6. Auto Layout Basics
Auto Layout is Figma's most powerful feature. It automatically arranges layers inside a frame — like a stack. Add a new item, and everything shifts to make room. Change the spacing, and everything adjusts. It's the foundation of every modern UI design workflow.
What Auto Layout does
- Arranges layers in a row (horizontal) or column (vertical)
- Adds consistent spacing between items (Gap)
- Adds consistent padding around the edges
- Automatically resizes the container when you add or remove items
How to activate Auto Layout
- Select a frame on your canvas (remember — only frames can have Auto Layout)
- Press Shift + A on your keyboard (or click the + Auto Layout button in the right panel)
- The frame now shows Auto Layout controls in the right panel: Direction, Gap, Padding, Alignment
- You'll also see blue/pink shaded zones inside the frame — these show the padding areas
Tip
You can also wrap any selection of layers in Auto Layout. Select multiple layers (shapes, text, frames), press Shift + A, and Figma creates a new Auto Layout frame around them automatically.
The three key settings
1. Direction
- Horizontal (→) — items sit side by side, left to right
- Vertical (↓) — items stack top to bottom
- Click the direction icon in the right panel to toggle between them
2. Gap (spacing between items)
- Type a number in the Gap field (e.g. 8, 12, 16)

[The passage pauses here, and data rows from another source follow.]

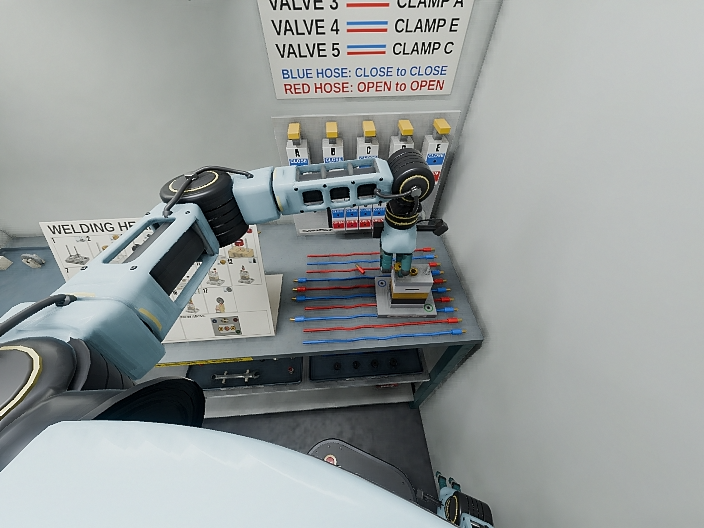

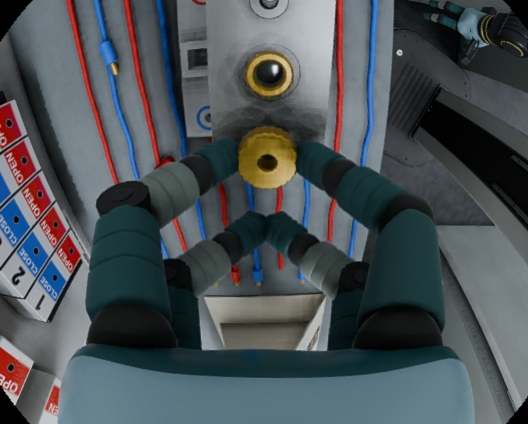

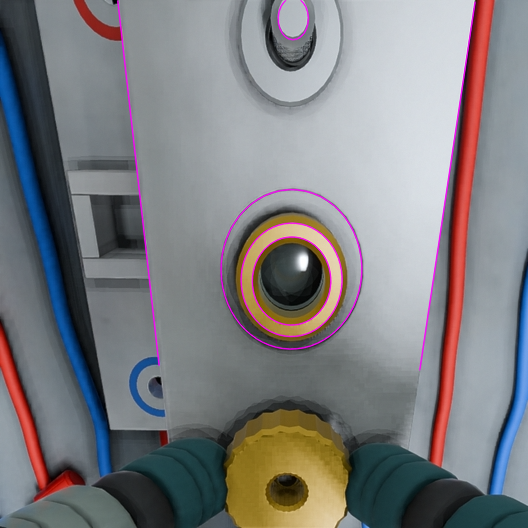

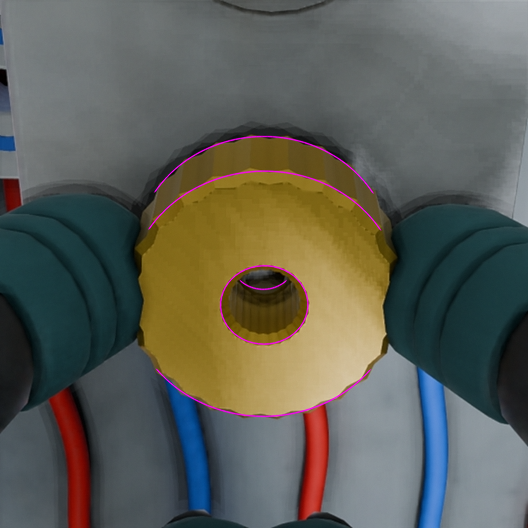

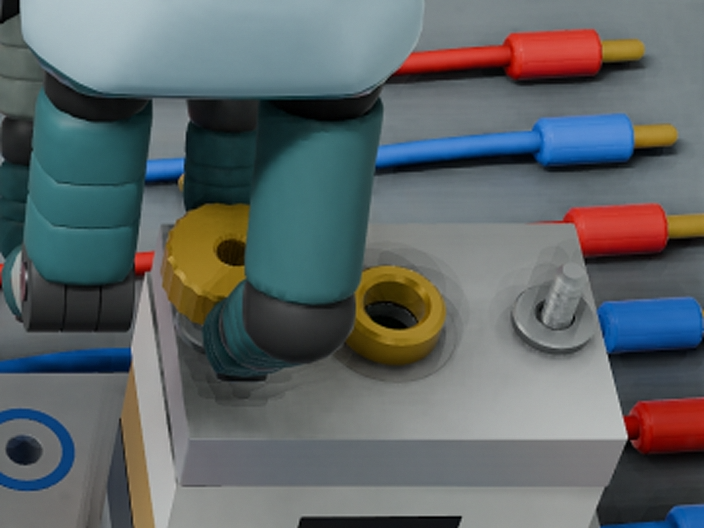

- This sets the space between each item inside the frame
- All gaps are the same — you can't have different gaps between different pairs
3. Padding (space around the edges)
- Type numbers in the Padding fields (top, right, bottom, left)
- By default, all sides are linked — click the link icon to set different values per side
- Padding pushes items inward so they don't touch the edge of the frame
Try it: build a simple button
- Press F and draw a small frame
- Press T and type "Click Me"
- Select both the frame and the text, then press Shift + A
- Set Padding to 12 (all sides) — the frame hugs the text with space around it
- Set Corner radius to 8 on the frame (under Appearance)
- Give the frame a fill color — blue, for example
- Now duplicate the button (Ctrl + D). Change one button's text — notice the frame auto-resizes
That's the magic of Auto Layout. The button frame automatically hugs the text — longer text makes a wider button, shorter text makes a narrower button. No manual resizing needed.
What's next
Once you understand these basics, Chapter 2 dives much deeper into Auto Layout: Hug vs Fixed vs Fill, nested layouts, Space Between alignment, and building real components.
Key takeaway
Think of Auto Layout as "set it and forget it." You set the direction, gap, and padding — then you just add and remove items, and Figma handles the positioning automatically. This saves you hours of manual alignment.